#untoldstory

Christine describes the devastating impact alcoholism has had on her and her family. From growing up with an alcoholic mother, to being drawn to alcoholic partners who were abusive, she describes how Al-Anon has given her the strength and support to change and have a positive impact on her children.

“I grew up in, what looked from the outside, as a typical family in the 1970’s. Husband and wife with two kids. The reality was quite different. My parents both had addict fathers and my sister had anger issues. My mother was an alcoholic who drank daily, and my father always took her side and protected her from any harm.

My earliest memory of childhood was when I was three years old - playing a game with mum; topping the alcohol bottles back up with water so that dad wouldn’t notice she had drunk all of the drink.

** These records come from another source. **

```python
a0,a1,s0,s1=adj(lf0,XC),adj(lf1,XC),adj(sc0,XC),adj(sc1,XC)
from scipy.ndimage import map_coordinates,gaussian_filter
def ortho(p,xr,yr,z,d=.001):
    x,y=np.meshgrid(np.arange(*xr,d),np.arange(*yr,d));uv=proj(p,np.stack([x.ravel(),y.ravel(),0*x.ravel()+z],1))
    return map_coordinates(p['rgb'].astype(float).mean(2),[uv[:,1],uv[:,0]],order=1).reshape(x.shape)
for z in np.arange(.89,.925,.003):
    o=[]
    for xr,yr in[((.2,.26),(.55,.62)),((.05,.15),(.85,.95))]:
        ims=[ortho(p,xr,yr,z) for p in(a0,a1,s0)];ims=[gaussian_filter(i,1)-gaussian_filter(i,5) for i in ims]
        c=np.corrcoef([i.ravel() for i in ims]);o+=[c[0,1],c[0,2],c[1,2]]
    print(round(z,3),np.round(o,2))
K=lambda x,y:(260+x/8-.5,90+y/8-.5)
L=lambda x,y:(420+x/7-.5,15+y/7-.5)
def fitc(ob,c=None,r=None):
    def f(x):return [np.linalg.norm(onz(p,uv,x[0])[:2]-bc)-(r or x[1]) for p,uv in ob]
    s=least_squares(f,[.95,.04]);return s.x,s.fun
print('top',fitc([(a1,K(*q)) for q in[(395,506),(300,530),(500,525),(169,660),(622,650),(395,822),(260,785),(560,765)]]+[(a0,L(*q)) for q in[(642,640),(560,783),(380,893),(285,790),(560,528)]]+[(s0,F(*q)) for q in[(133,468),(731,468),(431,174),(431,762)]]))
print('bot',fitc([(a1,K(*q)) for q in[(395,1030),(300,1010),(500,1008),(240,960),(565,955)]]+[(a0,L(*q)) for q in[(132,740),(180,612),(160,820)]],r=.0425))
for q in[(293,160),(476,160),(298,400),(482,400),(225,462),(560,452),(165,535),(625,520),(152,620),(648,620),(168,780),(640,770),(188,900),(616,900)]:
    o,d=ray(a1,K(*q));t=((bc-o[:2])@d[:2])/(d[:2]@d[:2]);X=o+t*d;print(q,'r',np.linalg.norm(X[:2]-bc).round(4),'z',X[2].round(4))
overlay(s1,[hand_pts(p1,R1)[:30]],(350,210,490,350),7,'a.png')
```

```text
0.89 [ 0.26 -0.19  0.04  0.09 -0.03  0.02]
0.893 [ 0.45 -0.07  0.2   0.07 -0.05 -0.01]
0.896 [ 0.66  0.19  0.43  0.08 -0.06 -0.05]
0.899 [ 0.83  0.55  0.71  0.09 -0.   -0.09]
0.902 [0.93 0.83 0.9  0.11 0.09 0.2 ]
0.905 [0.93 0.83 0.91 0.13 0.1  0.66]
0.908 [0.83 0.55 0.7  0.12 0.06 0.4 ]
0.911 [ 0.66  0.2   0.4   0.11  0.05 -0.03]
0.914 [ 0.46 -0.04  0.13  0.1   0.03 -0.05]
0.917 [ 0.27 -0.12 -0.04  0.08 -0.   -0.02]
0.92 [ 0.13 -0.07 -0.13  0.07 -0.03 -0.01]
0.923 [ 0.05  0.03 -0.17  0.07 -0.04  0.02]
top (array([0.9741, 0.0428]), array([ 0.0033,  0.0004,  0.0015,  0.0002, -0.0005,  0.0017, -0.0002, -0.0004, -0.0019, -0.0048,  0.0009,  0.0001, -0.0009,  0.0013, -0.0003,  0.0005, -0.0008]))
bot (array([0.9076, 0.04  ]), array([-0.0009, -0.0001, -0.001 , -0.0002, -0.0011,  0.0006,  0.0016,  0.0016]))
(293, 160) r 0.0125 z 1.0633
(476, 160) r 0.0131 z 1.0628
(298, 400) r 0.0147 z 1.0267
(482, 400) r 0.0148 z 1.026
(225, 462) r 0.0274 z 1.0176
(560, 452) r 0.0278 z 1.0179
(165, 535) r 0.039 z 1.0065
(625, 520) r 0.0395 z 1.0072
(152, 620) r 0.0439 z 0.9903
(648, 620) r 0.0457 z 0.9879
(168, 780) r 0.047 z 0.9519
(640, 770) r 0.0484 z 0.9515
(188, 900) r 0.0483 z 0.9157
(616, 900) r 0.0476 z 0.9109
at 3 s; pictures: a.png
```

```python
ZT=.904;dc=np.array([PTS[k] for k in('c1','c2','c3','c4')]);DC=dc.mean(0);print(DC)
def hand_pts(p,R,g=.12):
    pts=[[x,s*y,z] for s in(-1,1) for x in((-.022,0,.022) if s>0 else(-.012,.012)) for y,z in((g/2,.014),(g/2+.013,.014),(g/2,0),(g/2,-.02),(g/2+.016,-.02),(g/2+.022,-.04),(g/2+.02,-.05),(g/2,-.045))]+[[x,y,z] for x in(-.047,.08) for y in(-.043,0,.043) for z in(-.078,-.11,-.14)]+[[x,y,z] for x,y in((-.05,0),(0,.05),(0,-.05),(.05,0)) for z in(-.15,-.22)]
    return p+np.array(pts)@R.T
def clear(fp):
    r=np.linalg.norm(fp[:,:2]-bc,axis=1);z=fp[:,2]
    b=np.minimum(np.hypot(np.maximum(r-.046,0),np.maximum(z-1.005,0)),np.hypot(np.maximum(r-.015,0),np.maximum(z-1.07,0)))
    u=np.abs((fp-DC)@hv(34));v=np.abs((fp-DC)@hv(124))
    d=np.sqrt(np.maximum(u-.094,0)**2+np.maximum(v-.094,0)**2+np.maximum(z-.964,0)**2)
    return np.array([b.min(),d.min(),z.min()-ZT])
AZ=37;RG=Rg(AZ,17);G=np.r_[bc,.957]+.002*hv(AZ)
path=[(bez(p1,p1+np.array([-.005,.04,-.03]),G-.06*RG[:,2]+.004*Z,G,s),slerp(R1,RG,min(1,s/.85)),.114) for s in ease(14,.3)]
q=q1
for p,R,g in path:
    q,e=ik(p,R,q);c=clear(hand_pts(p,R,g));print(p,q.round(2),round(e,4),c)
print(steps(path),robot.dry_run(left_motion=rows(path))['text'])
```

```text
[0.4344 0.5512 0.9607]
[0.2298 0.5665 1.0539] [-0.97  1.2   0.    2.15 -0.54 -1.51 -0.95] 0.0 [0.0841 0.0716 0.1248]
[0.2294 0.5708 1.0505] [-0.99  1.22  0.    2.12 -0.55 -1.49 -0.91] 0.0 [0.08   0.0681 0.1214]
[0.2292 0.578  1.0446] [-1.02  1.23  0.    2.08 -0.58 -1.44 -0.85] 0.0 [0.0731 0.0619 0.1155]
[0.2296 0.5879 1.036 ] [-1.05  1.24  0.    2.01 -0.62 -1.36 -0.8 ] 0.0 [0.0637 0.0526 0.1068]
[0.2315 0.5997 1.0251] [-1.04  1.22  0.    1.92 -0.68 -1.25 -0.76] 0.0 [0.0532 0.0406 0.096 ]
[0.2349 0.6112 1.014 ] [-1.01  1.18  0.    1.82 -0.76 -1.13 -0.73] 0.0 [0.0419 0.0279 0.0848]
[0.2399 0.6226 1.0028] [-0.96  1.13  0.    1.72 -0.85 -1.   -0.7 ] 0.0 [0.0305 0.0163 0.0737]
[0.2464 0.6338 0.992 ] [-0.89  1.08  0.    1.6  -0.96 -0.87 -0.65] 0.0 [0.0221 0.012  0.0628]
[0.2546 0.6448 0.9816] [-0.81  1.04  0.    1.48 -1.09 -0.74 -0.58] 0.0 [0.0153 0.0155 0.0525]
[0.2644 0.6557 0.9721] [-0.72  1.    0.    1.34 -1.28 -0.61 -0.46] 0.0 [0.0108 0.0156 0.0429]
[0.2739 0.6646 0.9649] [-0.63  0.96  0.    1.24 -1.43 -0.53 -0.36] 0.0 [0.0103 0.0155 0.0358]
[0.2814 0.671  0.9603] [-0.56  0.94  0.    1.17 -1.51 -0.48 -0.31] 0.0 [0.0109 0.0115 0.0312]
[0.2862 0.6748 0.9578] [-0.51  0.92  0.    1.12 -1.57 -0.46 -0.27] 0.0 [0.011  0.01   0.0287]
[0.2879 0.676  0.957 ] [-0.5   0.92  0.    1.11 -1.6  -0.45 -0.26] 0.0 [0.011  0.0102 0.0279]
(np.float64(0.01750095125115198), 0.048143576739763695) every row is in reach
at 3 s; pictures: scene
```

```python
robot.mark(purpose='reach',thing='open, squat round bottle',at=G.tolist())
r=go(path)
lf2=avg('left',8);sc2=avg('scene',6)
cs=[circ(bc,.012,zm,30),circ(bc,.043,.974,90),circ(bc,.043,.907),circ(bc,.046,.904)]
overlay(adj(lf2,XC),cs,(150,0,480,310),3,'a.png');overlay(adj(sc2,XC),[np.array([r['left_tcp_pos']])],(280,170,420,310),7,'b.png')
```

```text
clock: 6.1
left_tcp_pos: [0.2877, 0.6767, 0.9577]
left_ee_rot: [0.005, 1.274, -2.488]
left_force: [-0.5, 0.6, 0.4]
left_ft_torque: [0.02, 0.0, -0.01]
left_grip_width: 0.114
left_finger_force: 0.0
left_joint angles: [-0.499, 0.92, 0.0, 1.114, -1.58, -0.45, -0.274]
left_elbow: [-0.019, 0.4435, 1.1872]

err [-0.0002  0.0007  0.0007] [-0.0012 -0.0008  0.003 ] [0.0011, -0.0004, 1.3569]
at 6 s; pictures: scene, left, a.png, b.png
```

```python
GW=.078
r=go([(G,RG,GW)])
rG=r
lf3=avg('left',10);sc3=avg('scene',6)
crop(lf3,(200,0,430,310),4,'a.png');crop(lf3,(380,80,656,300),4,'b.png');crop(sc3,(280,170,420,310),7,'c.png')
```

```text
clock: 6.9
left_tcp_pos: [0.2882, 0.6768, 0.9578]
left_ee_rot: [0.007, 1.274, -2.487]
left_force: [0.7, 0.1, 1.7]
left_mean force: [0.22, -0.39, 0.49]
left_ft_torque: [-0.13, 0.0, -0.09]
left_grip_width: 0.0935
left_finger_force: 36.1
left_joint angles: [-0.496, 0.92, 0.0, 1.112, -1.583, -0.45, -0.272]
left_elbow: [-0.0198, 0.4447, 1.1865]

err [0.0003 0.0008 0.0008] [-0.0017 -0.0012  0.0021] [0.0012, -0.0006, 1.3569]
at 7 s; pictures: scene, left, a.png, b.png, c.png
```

I knew even at that young age that what we were doing was wrong, especially when mum told me to keep it a secret. I learnt early on from both my parents to keep secrets and to never speak the truth about mum’s drinking to anyone. Even when mum was drunk for all to see - stumbling, slurring her words and talking nonsense - we all pretended everything was fine. I felt embarrassed, ashamed and responsible. I doubted myself and wondered if I was exaggerating about mum’s drinking. I resented dad for not stopping her. I didn’t feel good enough and unloved by my mum - because if she loved me she would stop drinking. My mum was a nasty drunk who would scream at me and throw me out on a regular basis. I would wait until early evening when I knew she would be unconscious on the sofa to return. This carried on for years until one day I didn’t go back. I was 17 years old and felt rejected and alone.

I rushed into a relationship with the first person who showed me some attention so that I could start a family of my own and make everything “right”. We married and had two children; again it looked from the outside like a normal family. The truth was that I felt trapped with my husband who was physically, emotionally and sexually abusive. I tried to hide what was happening from our children though the abuse progressed and eventually it got to the point where my seven year old daughter stood in the door way pleading with me to leave because “daddy nearly killed mummy”.

I knew she was right so we waited for my husband to leave for work the next day before escaping.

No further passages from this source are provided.